И выходя на тёмные обшарпанные улицы города, видя валяющиеся тут и там шприцы наркоманов, слыша грубую примитивную матерную речь пьяной молодёжи, люди убеждались в том, что лектор, которого все называли Пастором, был более, чем прав. А раз так, то стоит начать новую жизнь - по Писанию, по совести, по заповедям Божьим, и тем самым спасти свою бессмертную душу от геенны огненной.
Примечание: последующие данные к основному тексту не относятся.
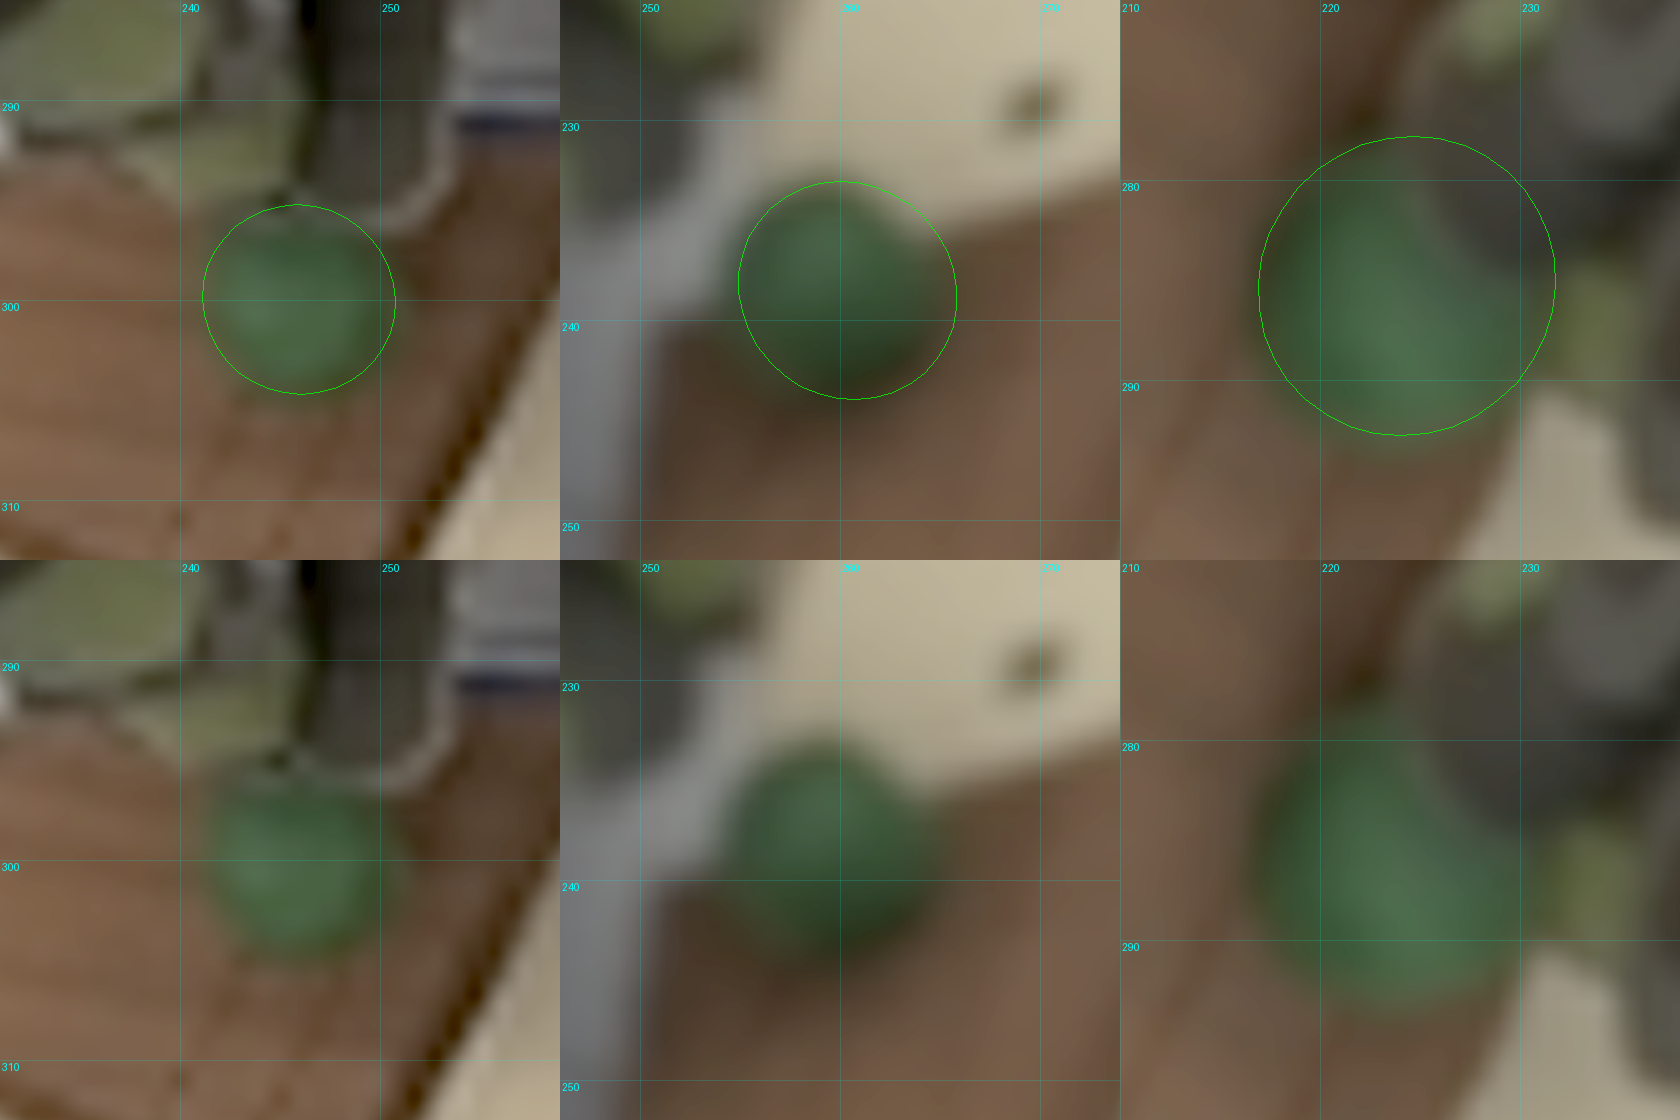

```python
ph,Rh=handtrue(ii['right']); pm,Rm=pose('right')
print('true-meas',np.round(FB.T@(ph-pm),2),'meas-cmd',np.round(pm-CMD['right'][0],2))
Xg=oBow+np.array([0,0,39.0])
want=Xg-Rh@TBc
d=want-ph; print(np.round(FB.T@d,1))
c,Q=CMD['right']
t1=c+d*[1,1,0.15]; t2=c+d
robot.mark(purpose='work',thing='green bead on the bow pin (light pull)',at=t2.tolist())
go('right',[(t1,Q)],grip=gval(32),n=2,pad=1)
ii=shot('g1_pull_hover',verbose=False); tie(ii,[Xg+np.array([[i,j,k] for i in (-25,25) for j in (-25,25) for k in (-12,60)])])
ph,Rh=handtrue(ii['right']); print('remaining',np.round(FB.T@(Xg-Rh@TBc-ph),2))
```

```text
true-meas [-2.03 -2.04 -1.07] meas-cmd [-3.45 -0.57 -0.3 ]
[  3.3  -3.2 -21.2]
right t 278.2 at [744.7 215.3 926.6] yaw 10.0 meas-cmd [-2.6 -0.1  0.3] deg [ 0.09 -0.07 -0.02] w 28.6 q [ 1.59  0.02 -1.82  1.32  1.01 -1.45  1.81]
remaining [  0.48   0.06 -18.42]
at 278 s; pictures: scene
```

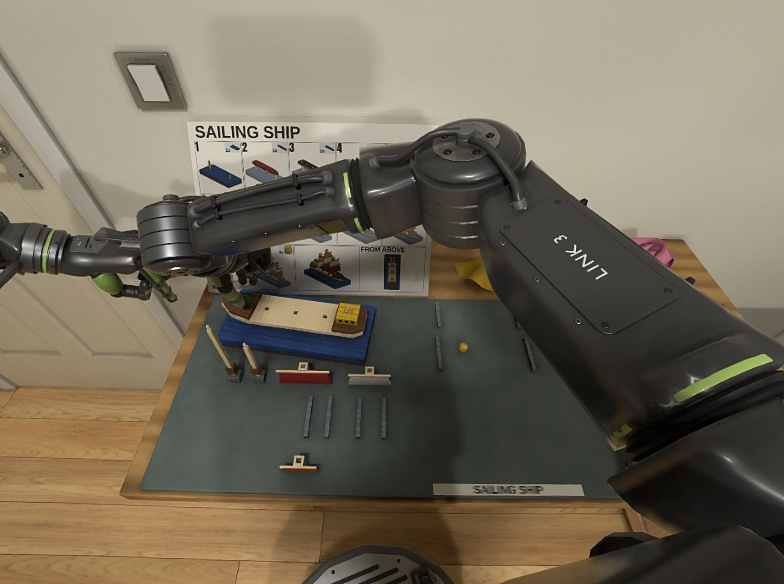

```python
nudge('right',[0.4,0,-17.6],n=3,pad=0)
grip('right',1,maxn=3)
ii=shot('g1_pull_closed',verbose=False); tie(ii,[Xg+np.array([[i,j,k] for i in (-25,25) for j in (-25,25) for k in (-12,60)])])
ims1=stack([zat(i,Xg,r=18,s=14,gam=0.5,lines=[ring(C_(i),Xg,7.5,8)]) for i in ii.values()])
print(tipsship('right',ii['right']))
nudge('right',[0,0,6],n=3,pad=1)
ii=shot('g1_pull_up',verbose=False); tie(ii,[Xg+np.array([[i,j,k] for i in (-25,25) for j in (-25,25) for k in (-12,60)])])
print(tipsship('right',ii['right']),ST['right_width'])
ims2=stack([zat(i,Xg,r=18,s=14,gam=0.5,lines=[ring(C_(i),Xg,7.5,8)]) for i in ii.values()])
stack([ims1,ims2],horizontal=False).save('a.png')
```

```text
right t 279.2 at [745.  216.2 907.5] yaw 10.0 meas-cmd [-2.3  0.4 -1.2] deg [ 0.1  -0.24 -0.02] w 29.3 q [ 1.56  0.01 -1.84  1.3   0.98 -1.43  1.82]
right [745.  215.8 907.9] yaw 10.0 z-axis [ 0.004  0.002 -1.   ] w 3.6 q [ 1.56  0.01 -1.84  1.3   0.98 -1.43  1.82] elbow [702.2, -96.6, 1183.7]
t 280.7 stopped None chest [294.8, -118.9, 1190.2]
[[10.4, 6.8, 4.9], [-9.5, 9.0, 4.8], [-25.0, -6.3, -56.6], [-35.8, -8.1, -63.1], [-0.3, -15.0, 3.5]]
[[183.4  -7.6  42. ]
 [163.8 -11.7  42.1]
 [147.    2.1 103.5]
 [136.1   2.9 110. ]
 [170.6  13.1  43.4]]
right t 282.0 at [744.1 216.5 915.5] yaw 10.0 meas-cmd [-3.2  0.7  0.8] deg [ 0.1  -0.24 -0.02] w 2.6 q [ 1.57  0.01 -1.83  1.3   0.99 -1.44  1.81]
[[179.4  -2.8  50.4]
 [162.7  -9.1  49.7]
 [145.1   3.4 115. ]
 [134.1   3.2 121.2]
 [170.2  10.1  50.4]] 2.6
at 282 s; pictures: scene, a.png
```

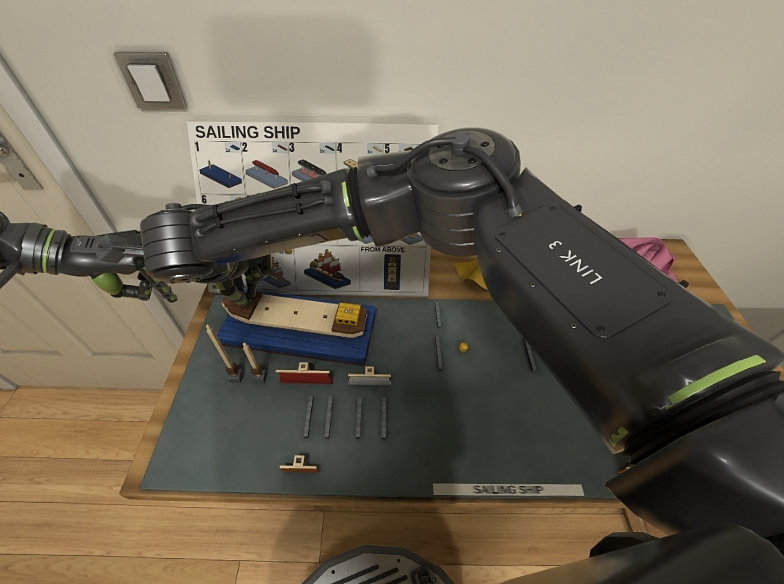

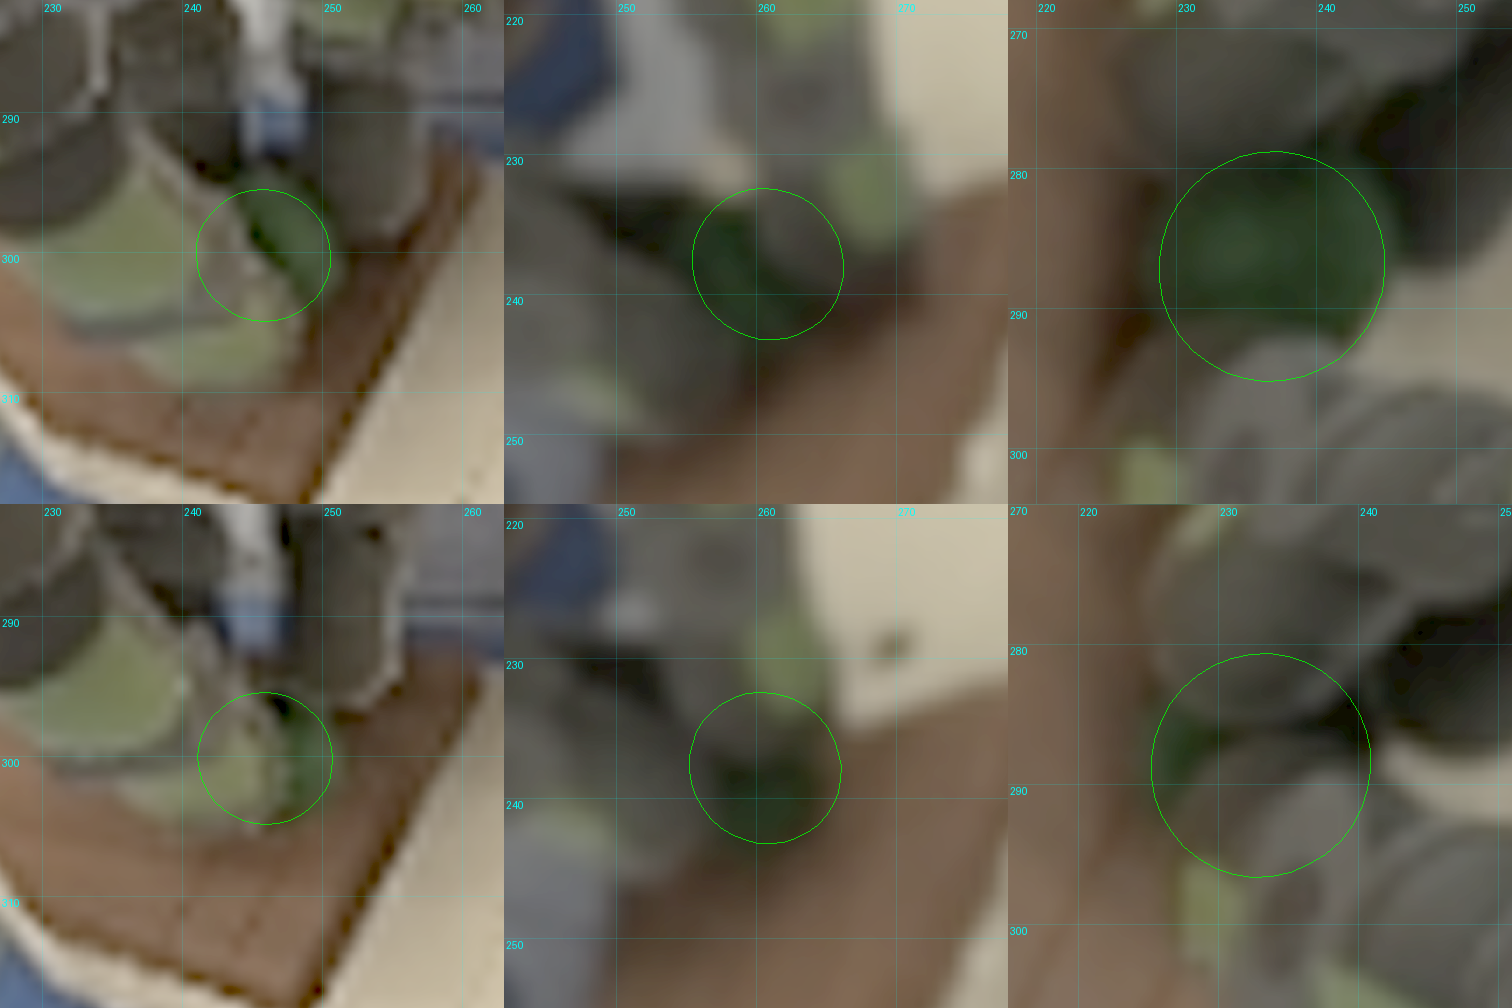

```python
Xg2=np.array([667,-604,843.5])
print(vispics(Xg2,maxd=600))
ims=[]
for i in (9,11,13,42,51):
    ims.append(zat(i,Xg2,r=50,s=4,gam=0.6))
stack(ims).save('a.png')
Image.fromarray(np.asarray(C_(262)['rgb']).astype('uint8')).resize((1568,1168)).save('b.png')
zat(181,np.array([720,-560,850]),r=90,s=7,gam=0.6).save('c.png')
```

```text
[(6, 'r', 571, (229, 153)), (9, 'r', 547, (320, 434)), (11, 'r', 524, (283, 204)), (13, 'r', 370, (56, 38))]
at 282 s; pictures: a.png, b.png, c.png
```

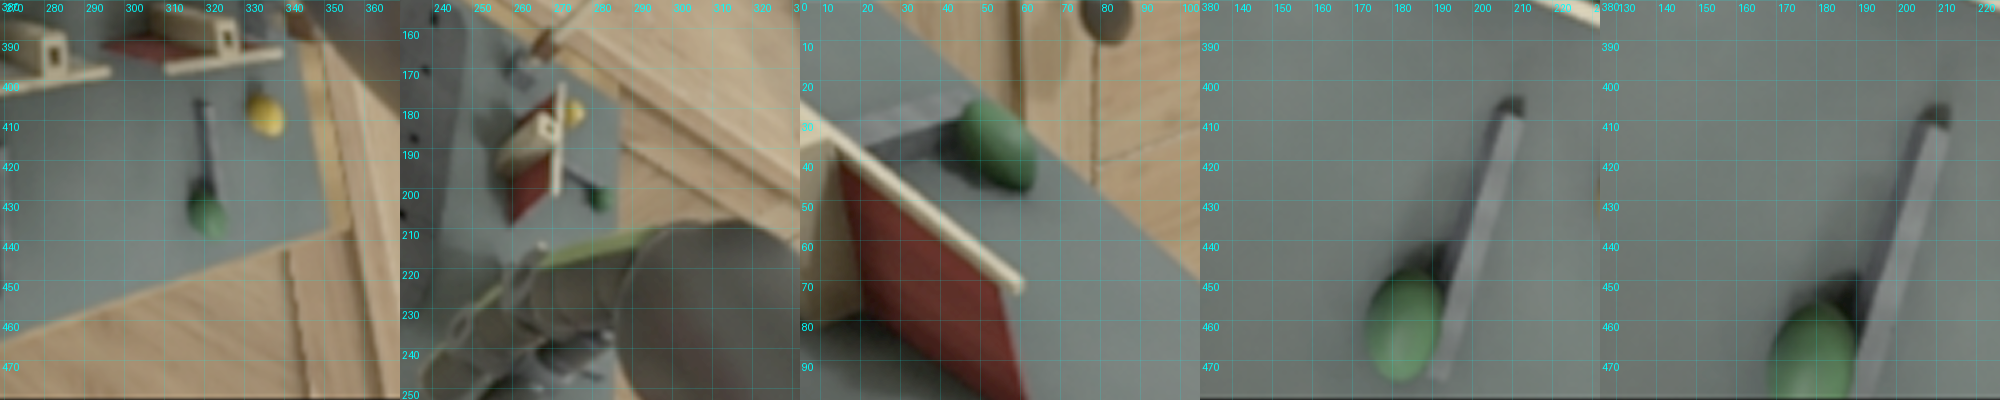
Слушателям бесплатно раздавали цветные буклеты, брошюры, а тем, кто не пропускал занятия, дарили Библию, переведённую на современный русский язык. Всё это, как и аренда ДК, стоило немалых денег, и люди на лекциях спрашивали об источниках финансирования. Но Пастор только загадочно улыбался и туманно намекал на какие-то малопонятные добровольные пожертвования.
4.
Несмотря на то, что Володя после разрыва с семьёй жил у Веры, на душе у него было неспокойно. Тяготило отсутствие живого общения с детьми. Обозлённая бывшая жена запретила двенадцатилетнему сыну даже подходить к отцу, и парень не знал, как себя вести при встрече с тем, кто ещё вчера был для него самым родным и близким человеком. Злая бескомпромиссная совесть буквально грызла душу нашего героя. Иногда ему хотелось забыть обо всём, схватить сына и бежать - куда глаза глядят. Или, напротив, начать судебный процесс и отсудить ребёнка у бессердечной матери. Но время шло, и он не мог ни на что решиться.